14. SE ENCUENTRA A KASPAR

(Viernes 22 de julio, 12:30 de la mañana)

Mientras el coche corría hacia Central Park West, Markham encendió nerviosamente un cigarro y preguntó a Heath, sentado frente a él:

—¿Qué resultó de la llamada telefónica que recibió usted en casa de los Kenting?

Heath volvió la cabeza y contestó por la comisura de la boca:

—El cadáver de Kaspar Kenting fue encontrado en East River, hacia la calle Ciento Cincuenta. La noticia llegó poco después de regresar Snitkin a la Jefatura. El tiene todos los detalles… Yo creo que será mejor no decir nada en casa de los Kenting, pues desconfío de aquel fantasmón de mayordomo, siempre husmeando por allí.

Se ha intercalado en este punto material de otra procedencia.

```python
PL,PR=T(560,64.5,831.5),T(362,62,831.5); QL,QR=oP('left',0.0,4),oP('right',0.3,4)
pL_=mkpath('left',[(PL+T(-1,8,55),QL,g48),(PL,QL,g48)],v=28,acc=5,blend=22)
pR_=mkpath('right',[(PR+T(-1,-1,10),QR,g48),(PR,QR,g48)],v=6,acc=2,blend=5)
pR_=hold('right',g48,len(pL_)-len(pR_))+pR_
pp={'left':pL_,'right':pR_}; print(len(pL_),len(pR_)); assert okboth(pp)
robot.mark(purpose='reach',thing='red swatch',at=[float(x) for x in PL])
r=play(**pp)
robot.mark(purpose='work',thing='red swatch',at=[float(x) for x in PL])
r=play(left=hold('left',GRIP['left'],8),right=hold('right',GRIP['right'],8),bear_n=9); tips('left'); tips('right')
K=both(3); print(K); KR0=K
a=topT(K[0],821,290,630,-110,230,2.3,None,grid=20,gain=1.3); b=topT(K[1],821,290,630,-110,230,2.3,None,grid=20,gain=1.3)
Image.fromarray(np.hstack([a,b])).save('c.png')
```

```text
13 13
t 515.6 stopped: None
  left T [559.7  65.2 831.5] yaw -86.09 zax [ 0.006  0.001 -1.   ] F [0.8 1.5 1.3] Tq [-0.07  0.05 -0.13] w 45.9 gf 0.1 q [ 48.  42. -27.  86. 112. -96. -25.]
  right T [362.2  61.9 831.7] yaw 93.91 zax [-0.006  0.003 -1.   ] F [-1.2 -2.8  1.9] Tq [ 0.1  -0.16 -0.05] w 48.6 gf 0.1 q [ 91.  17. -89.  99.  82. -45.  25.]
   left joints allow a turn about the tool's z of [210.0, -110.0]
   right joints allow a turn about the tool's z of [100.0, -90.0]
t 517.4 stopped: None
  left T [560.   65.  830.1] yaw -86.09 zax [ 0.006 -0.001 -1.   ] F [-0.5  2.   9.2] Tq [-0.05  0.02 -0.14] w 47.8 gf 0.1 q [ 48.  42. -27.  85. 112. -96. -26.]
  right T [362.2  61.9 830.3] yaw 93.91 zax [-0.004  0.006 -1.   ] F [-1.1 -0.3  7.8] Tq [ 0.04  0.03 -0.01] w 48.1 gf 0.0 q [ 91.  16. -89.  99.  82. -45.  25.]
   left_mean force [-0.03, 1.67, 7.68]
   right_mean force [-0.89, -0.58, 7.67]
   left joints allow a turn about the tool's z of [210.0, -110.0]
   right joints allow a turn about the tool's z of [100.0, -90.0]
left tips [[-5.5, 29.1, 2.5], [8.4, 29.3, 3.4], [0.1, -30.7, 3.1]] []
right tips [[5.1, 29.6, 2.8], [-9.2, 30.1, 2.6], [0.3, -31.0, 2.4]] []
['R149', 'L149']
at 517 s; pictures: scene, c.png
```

Markham guardó silencio unos segundos. Después preguntó:

—¿Es eso todo lo que sabe usted, sargento?

—¡Por Dios, jefe! —exclamó Heath—. ¿No es bastante?

Reinó de nuevo el silencio en el coche. Aunque yo no podía ver el rostro de Markham, me imaginé sus encontradas reacciones ante aquellas emocionantes noticias.

—Entonces tenías razón, Vance —comentó al fin, en tono apenas audible.

—Conque East River…, ¿eh? —dijo Vance, sin mostrar la menor emoción—. Sí, no podría ser de otro modo. Una verdadera desgracia…

No dijo más, ni se habló de otra cosa hasta que llegamos al departamento de Vance.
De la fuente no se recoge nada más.